UAW would take over health care

May 16, 2007

BY JOHN GALLAGHER

FREE PRESS BUSINESS WRITER

Labor experts are voicing skepticism about an idea that would shift retiree health care costs from Detroit automakers into a new fund run by the UAW.

The plan is based on a so-called voluntary employee beneficiary association, or VEBA, such as Goodyear Tire & Rubber Co. worked out with the steelworkers union.

VEBAs are a decades-old concept in managing employee benefits, but recently have gained attention as a possible solution to the health care burden on businesses.

Under the concept, the Chrysler Group, General Motors Corp., and Ford Motor Co. would create a UAW-run fund with perhaps $55 billion to $65 billion, and then give all responsibility for retiree health care liabilities to the union.

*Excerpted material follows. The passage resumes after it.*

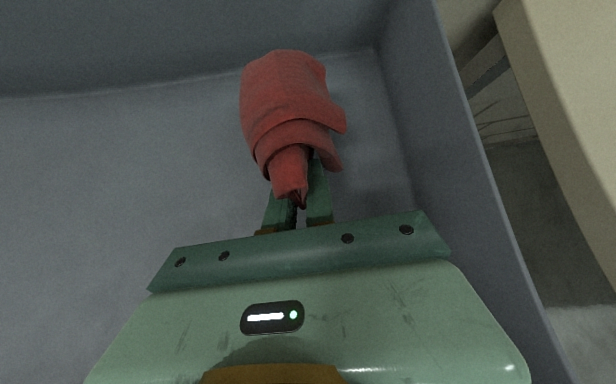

The Wall Street Journal reported Tuesday that the automakers have been pushing in recent months to create such a plan with the UAW. The deal announced Monday for private-equity firm Cerberus Capital Management to buy Chrysler only increased speculation that such an arrangement might be in the offing.

Nelson Lichtenstein, a professor of labor history at the University of California, Santa Barbara, scoffed at the idea, saying runaway health care costs would bankrupt the plan.

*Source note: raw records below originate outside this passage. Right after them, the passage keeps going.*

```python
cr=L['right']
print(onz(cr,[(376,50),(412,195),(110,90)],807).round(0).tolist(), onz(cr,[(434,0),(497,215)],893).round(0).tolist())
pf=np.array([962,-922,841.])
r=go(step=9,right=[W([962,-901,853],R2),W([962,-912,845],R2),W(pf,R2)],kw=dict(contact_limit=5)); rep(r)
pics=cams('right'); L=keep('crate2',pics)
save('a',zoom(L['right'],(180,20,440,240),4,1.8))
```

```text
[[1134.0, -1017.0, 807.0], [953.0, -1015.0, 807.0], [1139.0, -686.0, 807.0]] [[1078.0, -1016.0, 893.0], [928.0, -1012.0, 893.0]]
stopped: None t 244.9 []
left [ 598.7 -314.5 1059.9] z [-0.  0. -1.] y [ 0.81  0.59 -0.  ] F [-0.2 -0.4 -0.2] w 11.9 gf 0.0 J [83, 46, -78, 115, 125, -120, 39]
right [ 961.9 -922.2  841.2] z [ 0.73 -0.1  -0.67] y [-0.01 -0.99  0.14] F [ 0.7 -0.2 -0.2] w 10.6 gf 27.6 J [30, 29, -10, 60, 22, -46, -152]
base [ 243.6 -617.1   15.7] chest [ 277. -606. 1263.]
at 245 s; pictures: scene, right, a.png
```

"These are no solutions. These are just stopgap things. ... Eventually the inflation in health care costs will catch up with the resources in this entity," he said.

Gary Chaison, an industrial relations professor at Clark University in Worcester, Mass., agreed: "My view is that it's not a stroke of genius. It may in fact be a stroke of madness."

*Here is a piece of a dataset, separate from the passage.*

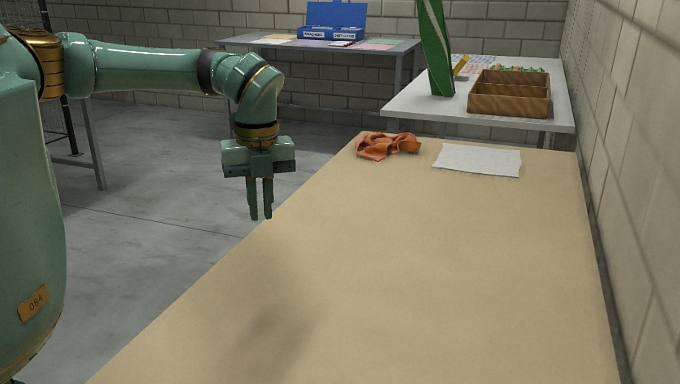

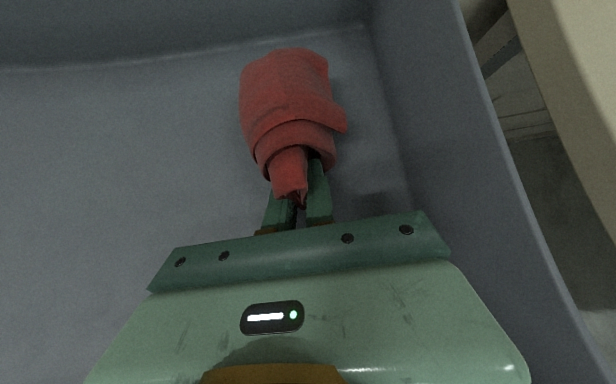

Harley Shaiken, professor and expert in labor studies at the University of California, Berkeley, said the talk about a VEBA-style plan doesn't necessarily mean one will emerge.

"I think it almost assuredly will be raised in the talks, but the UAW has been cool to it so far, for the obvious reason that it shifts the risk from the employer to the union and to the workforce," he said.

Such a plan could offer the union the advantage of labor peace and greater job security.

But Chaison said skeptical UAW members would rather tinker with current plans by increasing prescription co-pays and other changes.

"I think UAW workers would be very hesitant for any major modification to health care plans," he said.